Are You Not of More Value Than They?

Matthew 6:24-34
Trinity 15

✠ In the name of the Father and of the Son and of the Holy Spirit ✠

    In today’s Gospel Jesus says that you are worth more than the birds of the air.  He says, “Are you not of more value than they?”  And the implied answer is “Yes, you are!”  But why is that exactly?  Why are you of more value than the sparrow or the raven or the eagle?  The fact is that some today would say that you’re not.  A growing number in our climate change culture would say that human beings have no more value than any other animal, or even plants and trees.  It’s more important to protect unhatched eagle eggs than it is to protect unborn children.  An animal has just as much of a right to make its home in a particular habitat as we do to make our home there.  Now of course, it’s true that we do have the responsibility to be good caretakers and stewards of God’s creation.  But the subtle (and sometimes not-so-subtle) message that is communicated is that you’re actually not more valuable than the birds, especially since there are so many of you humans.  You’re no more valuable than a dog or a dolphin or an ancient tree.  You’re just an incredibly minor blip on the evolutionary timeline.

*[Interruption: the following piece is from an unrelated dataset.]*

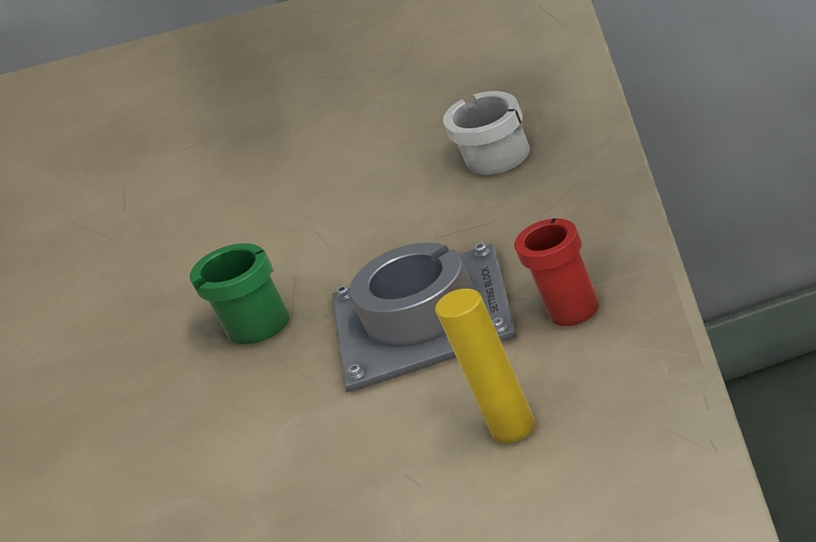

    Where is that we are to find our value and our worth?  With all our concern about teaching self-esteem, kids realize as they grow up that being told that they’re wonderful and awesome and special all the time doesn’t really mean much unless it’s based on something real.  What is it that makes you worth something?  We often try to find the answer by looking to our own qualities–our intelligence or our good looks or our creativity and talents.  Or we define our worth by our value to others–I’m needed at my job, or I have an important role in my family, or my friends and neighbors depend on me.  And that’s all fine and good.  But what happens if you begin to lose your mental acuity or your money or your looks?  What happens if you’re no longer needed at your job, and your family and friends don’t depend on you as much as they once did?  Have you suddenly lost your worth?  Certainly not!null

    The one who defines your true worth is not you or others, but God Himself.  Your value comes from the Holy Trinity and is grounded in Him.  The fact that He loves you makes you lovely.  The fact that He treasures you makes you a treasure.  Jesus says to each of you here, from the unborn to the aged, “You are of more value and worth than you can fully know.”

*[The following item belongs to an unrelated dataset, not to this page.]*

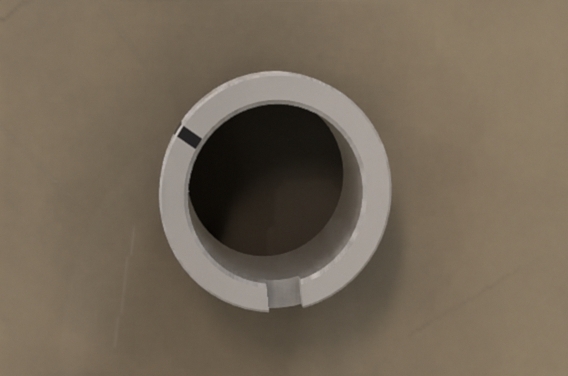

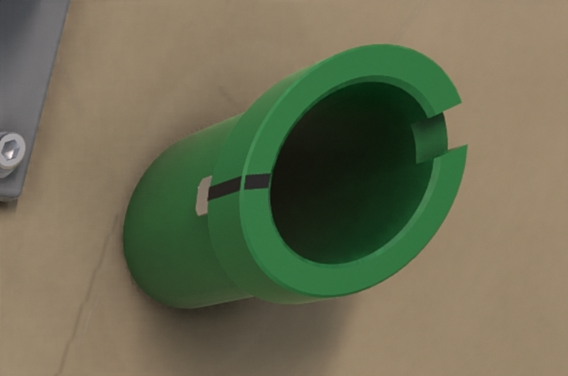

    You who are gathered here are children of the heavenly Father, as we just sang.  And don’t discount that phrase or make it into some generic platitude.  You get to address the God of all creation, the Almighty Maker of the universe, as Father, Dad.  You are His children.  You have the key to the house.  You have the code to the garage door.  You have a spot at the table.  

    Here are three reasons why you get to call yourselves children of God.  First, He created you.  He knit you together in your mother’s womb.  And when He hand-made you like that, He did so in His own image.  That’s one of the key things that distinguishes you from the animals.  No animal was created in God’s image; but you were.  You’re not just a highly developed animal; you’re a reflection of God Himself.  

    Now it is true that this image has been broken in you because of your sin; and that’s no small thing.  Like a shattered mirror, the image we reflect is disjointed and distorted and all out of place.  We’re all bent and turned in ourselves, like something from a fun house mirror in a horror movie.  But that brings us, then, to the second reason why we are children of the heavenly Father: Jesus has restored the image of God to our humanity.  This, too, is what distinguishes us from every other creature.  The Son of God did not become any of the animals, or even an angel.  The only Son of the Father, through whom all things were created, entered into His creation and took our humanity into Himself, becoming a true flesh and blood man.  And in that way humanity was restored.  Colossians 1 says that Christ Jesus is the image of the invisible God.  Jesus wasn’t just born in the image of God; He is the image of God.  And so that image has been imprinted again on our humanity in Him.  

    If that doesn’t give you a sense of value and worth, I don’t know what will.  The Son of God has made Himself to be your flesh and blood, your blood brother.  He died in the flesh for you as your substitute to break sin’s curse; He shed His blood on the cross to cleanse you and reconcile you to the Father.  He rose again with His truly human body to restore your humanity to the fullness of life with God forever.  No other creature in the universe can say that!  Only human beings, only you can say that God shares in your nature in the person of Jesus.  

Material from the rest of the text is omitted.